La propuesta del Ejecutivo se queda por detrás de las de los demás partidos. El PRI postula la necesidad de introducir un cambio en el régimen fiscal de Pemex, cuya producción se pone en riesgo al no invertir lo necesario en exploración, dada la sangría de recursos a que el gobierno tiene sometida a esta empresa pública. El PRD sostiene la necesidad de realizar una reforma hacendaria integral, que modifique no sólo ingreso, sino también gasto y deuda, y que se extienda a la administración tributaria y a la mayor transparencia en las finanzas públicas. Ambos partidos coinciden en que la discusión habría que darla no sólo sobre una mayor recaudación -todo el país está convencido de que faltan más recursos públicos-, sino también sobre un mejor gasto, ya que muchas personas dudan que se haga de la manera más eficiente, en función de los intereses de las mayorías.

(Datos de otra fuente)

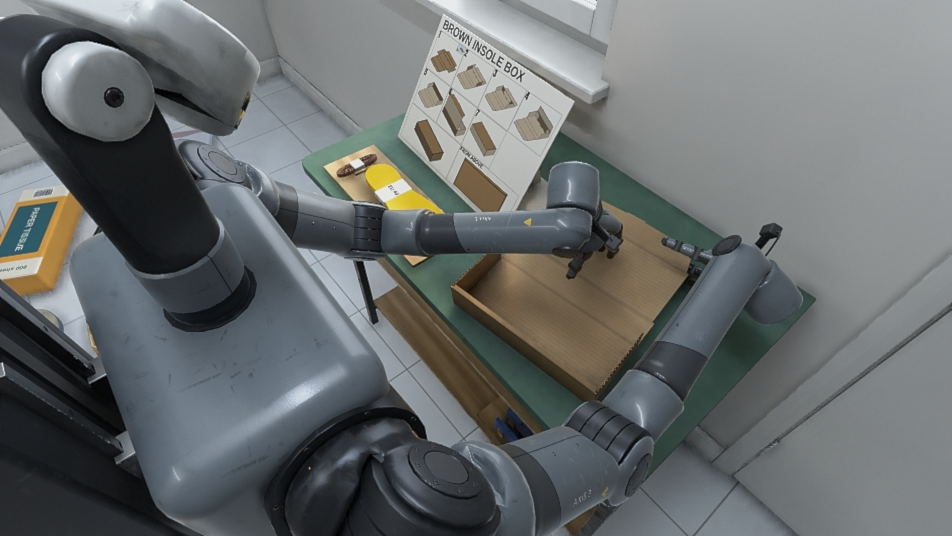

Pero igualmente en la reforma del Estado se manifiesta esa misma actitud conservadora. Hay que aclarar que no directamente por parte del Ejecutivo, dado que es en el Legislativo donde se desarrolla este proceso, pero sí de su partido, el cual, después de la pasada elección de su consejo, nadie duda que responde a sus propias directrices. El PAN se ha conformado con propuestas de muy bajo perfil, que expresan la intención de reforzar las atribuciones del Presidente, olvidando que contra ello luchó en el pasado, y no teniendo en cuenta que su paso por la Presidencia -así lo reclama toda democracia- es sólo temporal.

Se queda también atrás de la propuesta del PRI, de establecer la figura de jefe de gabinete; o del PRD, de establecer la figura de jefe de gobierno, con la pretensión de que las acciones de gobierno reflejen más la diversidad del Legislativo, aunque las propuestas de todos los partidos también se quedan muy por debajo de las formuladas por la sociedad civil.

En foros realizados durante 2006, cuyos resultados fueron presentados a los candidatos a la Presidencia y al Congreso, un número importante de organizaciones civiles coincidieron en que una verdadera reforma del Estado debería modificar las relaciones entre los distintos poderes y órdenes del gobierno, pero sobre todo entre el gobierno y la sociedad, abriéndose a la democracia participativa. Para ello se requiere al menos modificar las leyes de Planeación y de Desarrollo Social, así como elaborar la ley de participación ciudadana.

Organismos tan importantes como el Espacio Tripartito, que agrupa a organizaciones sindicales, campesinas y civiles, han propuesto la intervención de la sociedad en las políticas públicas, creando el consejo económico y social, figura ya existente en muchos países de Europa y América Latina, así como la creación de un registro nacional de sindicatos y contratos colectivos, con el fin de terminar con la nociva práctica de los "contratos de protección".

Se ha propuesto igualmente legislar sobre soberanía alimentaria y el reconocimiento del interés público de las acciones que realizan las organizaciones campesinas. Hay una amplia coincidencia en las diversas organizaciones de la sociedad civil en que la reforma del Estado debe tener como eje fundamental los derechos humanos. Lo anterior es todavía más necesario si tenemos en cuenta que en el segundo gobierno del PAN los derechos humanos en su sentido integral siguen siendo una agenda congelada, e incluso con regresiones en aspectos sustantivos. Por ello se ha también propuesto la primacía de los tratados que componen el derecho internacional de los derechos humanos, en los casos en que éste concede mayor protección a las personas y grupos (adiciones al artículo 133 de la Constitución).